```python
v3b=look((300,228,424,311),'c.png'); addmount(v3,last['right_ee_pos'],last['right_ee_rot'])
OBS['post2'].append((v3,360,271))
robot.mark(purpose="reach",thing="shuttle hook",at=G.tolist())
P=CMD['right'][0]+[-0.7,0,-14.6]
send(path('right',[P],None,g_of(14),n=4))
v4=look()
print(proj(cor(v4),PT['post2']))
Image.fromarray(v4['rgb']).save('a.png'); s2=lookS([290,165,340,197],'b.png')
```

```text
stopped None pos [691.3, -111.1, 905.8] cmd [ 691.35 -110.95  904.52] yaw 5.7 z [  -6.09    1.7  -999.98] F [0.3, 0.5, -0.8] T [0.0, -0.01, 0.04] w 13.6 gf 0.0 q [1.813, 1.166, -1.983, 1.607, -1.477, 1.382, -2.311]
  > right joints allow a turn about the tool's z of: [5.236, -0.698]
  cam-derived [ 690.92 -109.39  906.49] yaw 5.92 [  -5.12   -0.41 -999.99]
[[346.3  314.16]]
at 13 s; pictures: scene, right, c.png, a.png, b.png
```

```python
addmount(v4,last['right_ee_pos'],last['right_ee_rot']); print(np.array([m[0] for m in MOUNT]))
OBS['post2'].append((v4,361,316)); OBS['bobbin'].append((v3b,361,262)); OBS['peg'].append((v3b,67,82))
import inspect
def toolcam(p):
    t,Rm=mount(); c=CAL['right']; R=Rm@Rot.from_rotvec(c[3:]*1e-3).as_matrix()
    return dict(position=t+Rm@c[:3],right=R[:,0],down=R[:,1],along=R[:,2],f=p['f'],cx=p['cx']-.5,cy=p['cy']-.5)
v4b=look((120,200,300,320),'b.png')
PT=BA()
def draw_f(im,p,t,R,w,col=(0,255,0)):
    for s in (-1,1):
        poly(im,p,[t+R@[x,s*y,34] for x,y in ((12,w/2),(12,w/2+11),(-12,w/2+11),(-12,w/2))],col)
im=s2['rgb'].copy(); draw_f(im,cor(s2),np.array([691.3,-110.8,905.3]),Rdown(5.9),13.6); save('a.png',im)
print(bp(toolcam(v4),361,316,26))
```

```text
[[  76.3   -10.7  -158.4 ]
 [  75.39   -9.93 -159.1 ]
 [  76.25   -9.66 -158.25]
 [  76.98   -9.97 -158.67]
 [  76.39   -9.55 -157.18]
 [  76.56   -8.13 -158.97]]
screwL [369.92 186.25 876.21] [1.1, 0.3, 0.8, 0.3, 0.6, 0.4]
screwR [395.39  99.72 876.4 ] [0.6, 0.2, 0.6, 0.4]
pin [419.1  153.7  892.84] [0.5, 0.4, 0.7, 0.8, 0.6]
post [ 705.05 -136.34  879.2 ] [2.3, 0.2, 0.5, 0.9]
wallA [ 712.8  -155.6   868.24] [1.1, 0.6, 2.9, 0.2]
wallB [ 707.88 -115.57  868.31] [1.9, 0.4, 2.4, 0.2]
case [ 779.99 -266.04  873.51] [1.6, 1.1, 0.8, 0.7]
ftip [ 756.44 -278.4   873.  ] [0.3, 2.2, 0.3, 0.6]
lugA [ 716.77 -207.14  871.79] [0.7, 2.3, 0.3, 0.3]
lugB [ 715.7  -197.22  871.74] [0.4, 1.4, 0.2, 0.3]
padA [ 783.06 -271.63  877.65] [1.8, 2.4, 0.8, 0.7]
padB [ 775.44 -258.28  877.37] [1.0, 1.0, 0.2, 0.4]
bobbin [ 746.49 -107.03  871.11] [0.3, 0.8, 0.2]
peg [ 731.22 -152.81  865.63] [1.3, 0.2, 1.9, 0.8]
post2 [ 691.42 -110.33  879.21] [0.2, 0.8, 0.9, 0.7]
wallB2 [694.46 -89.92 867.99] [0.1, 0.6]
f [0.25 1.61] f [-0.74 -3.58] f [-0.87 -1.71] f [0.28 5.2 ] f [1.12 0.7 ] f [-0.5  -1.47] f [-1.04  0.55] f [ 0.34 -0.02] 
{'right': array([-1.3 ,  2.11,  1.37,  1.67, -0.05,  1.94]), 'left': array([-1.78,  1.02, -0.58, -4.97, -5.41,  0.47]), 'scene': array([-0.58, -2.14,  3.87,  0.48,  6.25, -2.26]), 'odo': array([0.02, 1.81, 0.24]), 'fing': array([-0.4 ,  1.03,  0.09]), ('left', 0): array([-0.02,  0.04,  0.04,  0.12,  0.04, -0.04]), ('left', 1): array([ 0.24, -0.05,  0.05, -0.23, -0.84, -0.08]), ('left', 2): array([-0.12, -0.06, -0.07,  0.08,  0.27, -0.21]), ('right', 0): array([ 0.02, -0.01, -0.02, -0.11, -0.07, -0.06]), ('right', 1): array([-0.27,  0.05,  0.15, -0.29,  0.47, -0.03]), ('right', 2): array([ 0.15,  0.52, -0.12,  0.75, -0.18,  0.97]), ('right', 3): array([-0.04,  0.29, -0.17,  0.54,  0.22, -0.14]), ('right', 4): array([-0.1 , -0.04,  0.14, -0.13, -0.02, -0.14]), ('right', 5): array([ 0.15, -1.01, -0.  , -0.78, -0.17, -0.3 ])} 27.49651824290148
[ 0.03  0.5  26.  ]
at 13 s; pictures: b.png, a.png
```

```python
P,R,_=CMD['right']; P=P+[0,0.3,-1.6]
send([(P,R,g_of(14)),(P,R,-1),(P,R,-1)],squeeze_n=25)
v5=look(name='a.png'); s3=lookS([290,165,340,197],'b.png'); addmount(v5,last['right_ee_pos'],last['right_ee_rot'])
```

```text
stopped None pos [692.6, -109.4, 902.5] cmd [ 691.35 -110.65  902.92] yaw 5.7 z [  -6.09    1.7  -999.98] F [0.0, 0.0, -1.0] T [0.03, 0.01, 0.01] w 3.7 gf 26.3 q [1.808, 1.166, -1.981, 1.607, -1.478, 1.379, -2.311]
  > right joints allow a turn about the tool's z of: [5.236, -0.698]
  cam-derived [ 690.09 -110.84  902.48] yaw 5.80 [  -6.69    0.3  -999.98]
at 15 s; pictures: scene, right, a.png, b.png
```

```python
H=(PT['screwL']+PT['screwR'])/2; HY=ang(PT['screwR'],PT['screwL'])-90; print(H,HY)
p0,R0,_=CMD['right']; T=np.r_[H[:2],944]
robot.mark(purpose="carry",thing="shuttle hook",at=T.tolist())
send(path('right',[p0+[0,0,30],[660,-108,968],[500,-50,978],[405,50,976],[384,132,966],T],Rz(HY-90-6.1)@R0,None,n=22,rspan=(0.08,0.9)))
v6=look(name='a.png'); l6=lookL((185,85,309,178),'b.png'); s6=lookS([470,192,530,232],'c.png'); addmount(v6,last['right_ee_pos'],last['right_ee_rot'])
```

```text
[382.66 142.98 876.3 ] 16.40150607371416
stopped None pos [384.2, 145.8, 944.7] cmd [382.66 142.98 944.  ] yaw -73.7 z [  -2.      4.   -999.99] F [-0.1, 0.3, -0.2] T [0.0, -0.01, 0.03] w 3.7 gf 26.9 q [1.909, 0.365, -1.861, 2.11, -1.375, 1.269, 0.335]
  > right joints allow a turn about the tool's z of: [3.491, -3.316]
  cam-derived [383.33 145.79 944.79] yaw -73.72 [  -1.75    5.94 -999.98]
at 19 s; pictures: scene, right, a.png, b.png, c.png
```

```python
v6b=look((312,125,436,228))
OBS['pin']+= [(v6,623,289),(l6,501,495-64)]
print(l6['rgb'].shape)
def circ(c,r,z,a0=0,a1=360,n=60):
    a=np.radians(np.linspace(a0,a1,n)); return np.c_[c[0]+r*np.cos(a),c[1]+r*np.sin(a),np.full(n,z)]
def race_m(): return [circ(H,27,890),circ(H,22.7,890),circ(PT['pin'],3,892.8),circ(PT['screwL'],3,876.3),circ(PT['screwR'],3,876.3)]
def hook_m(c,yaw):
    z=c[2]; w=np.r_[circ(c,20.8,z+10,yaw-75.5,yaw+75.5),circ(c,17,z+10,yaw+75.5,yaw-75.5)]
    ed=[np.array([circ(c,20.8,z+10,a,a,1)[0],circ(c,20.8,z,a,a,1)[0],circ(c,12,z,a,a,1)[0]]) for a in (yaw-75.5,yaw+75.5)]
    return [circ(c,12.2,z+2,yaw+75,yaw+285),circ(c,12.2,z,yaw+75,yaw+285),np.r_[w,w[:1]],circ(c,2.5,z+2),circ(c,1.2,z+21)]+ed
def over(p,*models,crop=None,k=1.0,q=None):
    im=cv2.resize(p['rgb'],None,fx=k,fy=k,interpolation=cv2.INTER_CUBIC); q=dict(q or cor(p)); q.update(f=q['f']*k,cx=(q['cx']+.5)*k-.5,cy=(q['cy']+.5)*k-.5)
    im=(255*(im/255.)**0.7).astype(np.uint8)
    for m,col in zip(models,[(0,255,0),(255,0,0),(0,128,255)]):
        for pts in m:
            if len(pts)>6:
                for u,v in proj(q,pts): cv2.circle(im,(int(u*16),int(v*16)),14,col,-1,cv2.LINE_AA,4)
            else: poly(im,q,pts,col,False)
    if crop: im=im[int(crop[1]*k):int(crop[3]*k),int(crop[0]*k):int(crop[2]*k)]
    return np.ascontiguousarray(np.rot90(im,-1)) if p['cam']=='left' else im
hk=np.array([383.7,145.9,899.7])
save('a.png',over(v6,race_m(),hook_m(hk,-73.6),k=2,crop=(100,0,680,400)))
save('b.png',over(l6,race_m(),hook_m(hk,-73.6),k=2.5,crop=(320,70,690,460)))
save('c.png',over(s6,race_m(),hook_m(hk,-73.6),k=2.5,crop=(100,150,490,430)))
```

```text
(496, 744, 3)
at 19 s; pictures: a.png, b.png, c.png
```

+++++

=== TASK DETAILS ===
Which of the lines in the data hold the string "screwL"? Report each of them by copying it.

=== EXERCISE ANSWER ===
screwL [369.92 186.25 876.21] [1.1, 0.3, 0.8, 0.3, 0.6, 0.4]
H=(PT['screwL']+PT['screwR'])/2; HY=ang(PT['screwR'],PT['screwL'])-90; print(H,HY)
def race_m(): return [circ(H,27,890),circ(H,22.7,890),circ(PT['pin'],3,892.8),circ(PT['screwL'],3,876.3),circ(PT['screwR'],3,876.3)]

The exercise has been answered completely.